A falta que ela me faz
Como bom patrão, resolvi, num momento de insensatez, dar um mês de férias à empregada. No princípio achei até
bom ficar completamente sozinho dentro de casa o dia inteiro. Podia andar para lá e para cá sem encontrar ninguém varrendo
o chão ou espanando os móveis, sair do banheiro apenas de chinelos, trocar de roupa com a porta aberta, falar sozinho
sem passar por maluco.
Na cozinha, enquanto houvesse xícara limpa e não faltassem os ingredientes necessários, preparava eu mesmo o
meu café. Aprendi a apanhar o pão que o padeiro deixava na área – tendo o cuidado de me vestir antes, não fosse a porta
se fechar comigo do lado de fora, como na história do homem nu. Esticar a roupa da cama não era tarefa assim tão complicada:
além do mais, não precisava também ficar uma perfeição, já que à noite voltaria a desarrumá-la. Fazia as refeições na rua,
às vezes filava o jantar de algum amigo e, assim, ia me aguentando, enquanto a empregada não voltasse.
Aos poucos, porém, passei a desejar ardentemente essa volta. O apartamento, ao fim de alguns dias, ganhava um
aspecto lúgubre de navio abandonado. A geladeira começou a fazer gelo por todos os lados – só não tinha água gelada,
pois não me lembrara de encher as garrafas. E agora, ao tentar fazê-lo, verificava que não havia mais água dentro da
talha. Não podia abrir a torneira do filtro, já que não estaria em casa na hora de fechá-la, e com isso acabaria inundando
a cozinha. A um canto do quarto um monte de roupas crescia assustadoramente. A roupa suja lava-se em casa – bem,
mas como? Não sabia sequer o nome da lavanderia onde, pela mão da empregada, tinham ido parar meus ternos, provavelmente para sempre.
E como batiam na porta! O movimento dela lá na cozinha, eu descobria agora, era muito maior do que o meu cá na
frente: vendedores de muamba, passadores de rifa, cobradores de prestação, outras empregadas perguntando por ela.
Um dia surgiu um indivíduo trazendo uma fotografia dela que, segundo me informou, merecera um “tratamento artístico”: fora colorida à mão e colocada num desses medalhões de latão que se veem no cemitério.
– Falta pagar a última prestação – disse o homem.
Paguei o que faltava, que remédio? Sem ao menos ficar sabendo o quanto o pobre já havia pago. E por pouco não
entronizei o retrato na cabeceira de minha cama, como lembrança daquela sem a qual eu simplesmente não sabia viver.

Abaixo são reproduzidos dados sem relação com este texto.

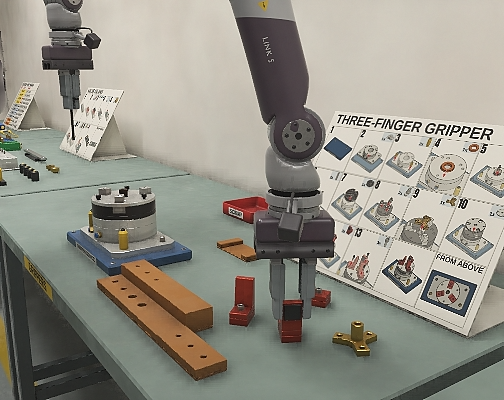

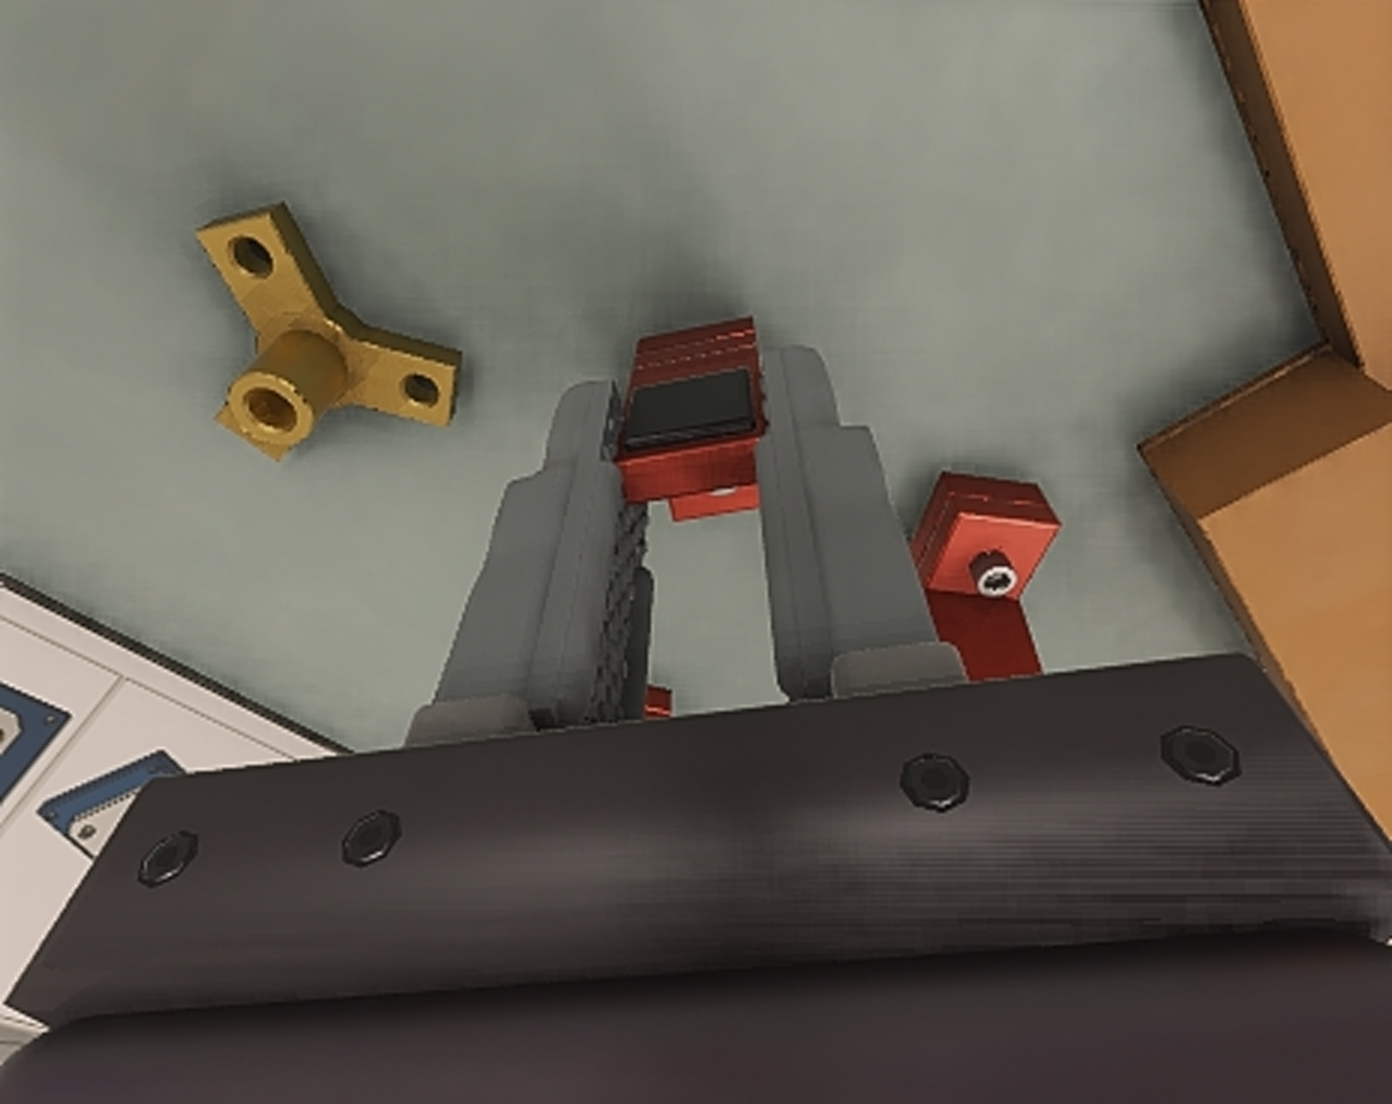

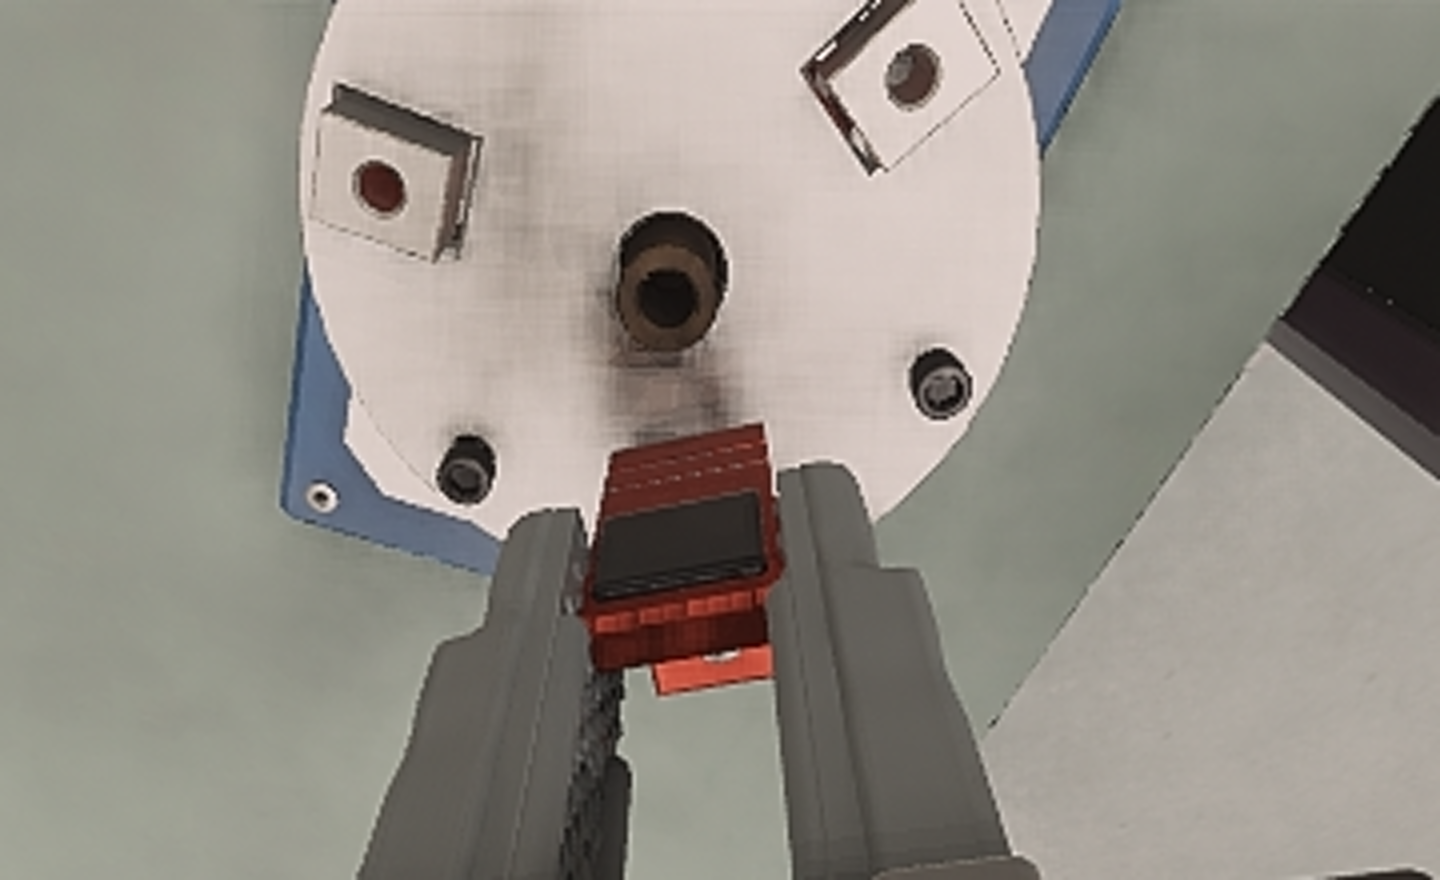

Verdadeiro agravo para a minha solidão era a fina camada de poeira que cobria tudo: não podia mais nem retirar um livro
da estante sem dar logo dois espirros. Os jornais continuavam chegando e já havia jornal velho para todo lado, sem que
eu soubesse como pôr a funcionar o mecanismo que os fazia desaparecer. Descobri também, para meu espanto, que o apartamento não tinha lata de lixo, a toda hora eu tinha de ir lá fora, na área, para jogar na caixa coletora um pedacinho de papel ou
esvaziar um cinzeiro.
Havia outros problemas difíceis de enfrentar. Um dos piores era o do pão: todas as manhãs, enquanto eu dormia, o
padeiro deixava à porta um pão quilométrico, do qual eu comia apenas uma pontinha – e na cozinha já se juntava uma
quantidade de pão que daria para alimentar um exército, não sabia como fazer parar. Nem só de pão vive o homem.
Eu poderia enfrentar tudo, mas estar ensaboado debaixo do chuveiro e ouvir lá na sala o telefonema esperado, sem
que houvesse ninguém para atender, era demais para a minha aflição.
Até que um dia, como uma projeção do estado de sinistro abandono em que me via atirado, comecei a sentir no ar um
vago mau cheiro. Intrigado, olhei as solas dos sapatos, para ver se havia pisado em alguma coisa lá na rua. Depois saí farejando
o ar aqui e ali como um perdigueiro, e acabei sendo conduzido à cozinha, onde ultimamente já não ousava entrar.
No que abri a porta, o mau cheiro me atingiu como uma bofetada. Vinha do fogão, certamente. Aproximei-me, protegendo o nariz com uma das mãos, enquanto me curvava e com a outra abria o forno.
– Oh não! – recuei horrorizado.
Na panela, a carne assada, que a empregada gentilmente deixara preparada para mim antes de partir, se decompunha num asqueroso caldo putrefato, onde pequenas formas brancas se agitavam.
Mudei-me no mesmo dia para um hotel.
(SABINO, Fernando. As Melhores Crônicas de Fernando Sabino. Rio de Janeiro, Record, 1986.)